Un papier un peu plus développé que le mien peut également vous intéresser:
https://reseauinternational.net/pire-quune-trahison-le-veritable-mobile-du-russiagate/
Je ne connais pas Caroll Quigley et je vais commander son Tragedy and Hope car je ne fais pas confiance à la traduction par Hillard. J’ai l’impression que ses thèses ont nourri la réthorique de groupes comme la John Birch Society (souvenirs, souvenirs…) à Lyndon LaRouche. Cela m’évoque l’expérience du Colonel House et son Philip Dru: Administrator (1912) qui pour les générations précédentes joua un peu ce même rôle. J’ai lu le papier des larouchiens de l’Institut Schiller dans Réseau international. Je préfère lire Tulsi Gabbard dans le texte et non pas leurs interprétations ad usum suum.

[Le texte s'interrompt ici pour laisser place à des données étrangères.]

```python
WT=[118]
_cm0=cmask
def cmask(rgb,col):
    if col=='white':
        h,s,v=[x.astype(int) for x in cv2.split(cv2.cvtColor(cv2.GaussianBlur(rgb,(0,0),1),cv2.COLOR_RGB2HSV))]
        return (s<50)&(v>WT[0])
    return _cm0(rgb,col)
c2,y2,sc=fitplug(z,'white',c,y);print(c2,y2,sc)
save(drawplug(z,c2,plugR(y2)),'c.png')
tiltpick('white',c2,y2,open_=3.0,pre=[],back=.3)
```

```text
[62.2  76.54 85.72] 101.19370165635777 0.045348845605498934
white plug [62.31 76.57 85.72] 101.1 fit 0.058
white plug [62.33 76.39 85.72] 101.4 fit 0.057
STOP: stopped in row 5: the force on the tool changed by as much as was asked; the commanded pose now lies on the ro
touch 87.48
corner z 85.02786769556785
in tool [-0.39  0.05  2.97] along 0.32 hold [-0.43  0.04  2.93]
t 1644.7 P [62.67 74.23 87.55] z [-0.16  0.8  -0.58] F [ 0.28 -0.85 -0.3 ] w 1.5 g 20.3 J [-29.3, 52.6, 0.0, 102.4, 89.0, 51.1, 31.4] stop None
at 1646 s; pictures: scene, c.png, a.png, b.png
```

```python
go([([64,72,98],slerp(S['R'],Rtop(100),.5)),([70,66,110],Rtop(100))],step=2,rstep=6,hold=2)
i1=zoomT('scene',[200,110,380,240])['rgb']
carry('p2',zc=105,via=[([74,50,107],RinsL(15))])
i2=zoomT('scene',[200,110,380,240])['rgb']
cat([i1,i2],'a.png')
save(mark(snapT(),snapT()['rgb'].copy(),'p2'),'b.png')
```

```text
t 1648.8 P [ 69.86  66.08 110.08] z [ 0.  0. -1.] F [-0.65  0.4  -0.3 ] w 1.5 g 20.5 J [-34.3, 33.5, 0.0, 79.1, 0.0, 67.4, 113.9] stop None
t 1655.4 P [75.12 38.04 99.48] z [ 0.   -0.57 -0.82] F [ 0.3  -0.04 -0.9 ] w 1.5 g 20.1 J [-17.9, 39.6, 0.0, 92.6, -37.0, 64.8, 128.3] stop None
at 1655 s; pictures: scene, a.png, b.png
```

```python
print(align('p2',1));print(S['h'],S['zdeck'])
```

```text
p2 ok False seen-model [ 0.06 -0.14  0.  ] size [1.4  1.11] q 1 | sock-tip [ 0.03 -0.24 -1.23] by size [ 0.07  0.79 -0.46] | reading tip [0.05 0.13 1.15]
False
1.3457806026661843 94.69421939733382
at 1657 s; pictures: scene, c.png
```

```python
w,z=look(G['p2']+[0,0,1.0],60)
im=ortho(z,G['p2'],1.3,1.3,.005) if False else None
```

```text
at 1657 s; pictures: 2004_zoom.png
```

Bon article de Goychman sur l’empire anglais qui a vécu hélas malgré la City. Vu leurs dettes, leur crise économique, leurs déficits et la crise économique de la pauvreté actuelle qui couve. Même l’Inde ancien de l’empire comme toutes les autres colonies ont adhéré aux BRICS. Que vaut donc la Russie actuelle : c’est 10 fois en puissance de défense l’occident européen et 1000 fois en resources. Alliée avec la Chine et tous les BRICS les 5/6ème de l’humanité il ne reste que les cornemuses anglaises. La France croyait a cru et est fort dépourvue lorsque la bise des BRICS fut venue.
OTAN et anglais ont pris une râclée en Russie. Certes l’histoire anglaise est belle mais dépassée par le souverainisme.
On va le voir prochainement lorsque une seconde bourse de l’OR va apparaître à Saint Pétersbourg. C’est pour cela que Johnson avait menacé l’Ukraine de ne pas accepter la paix en Turquie en 2022.Toucher au marché de l’OR LBMA de la City, choqués et furieux les anglais. Mais Mr Trump l’a bien cité : La Russie est très très forte et alliée avec la Chine ces deux pays sont indestructibles. Alors la guerre Ukraine OTAN contre la Russie continue jusqu’au dernier ukrainien.
On cite les PIB de la Russie 70ème loin derrière la Grande Bretagne et l’occident mais tout cela sont des leurres de l’utopie monétaire. Car l’occident européen est endetté de plus de 36’000 milliards de dettes irremboursables et la Russie seulement 325 milliards tous garantis.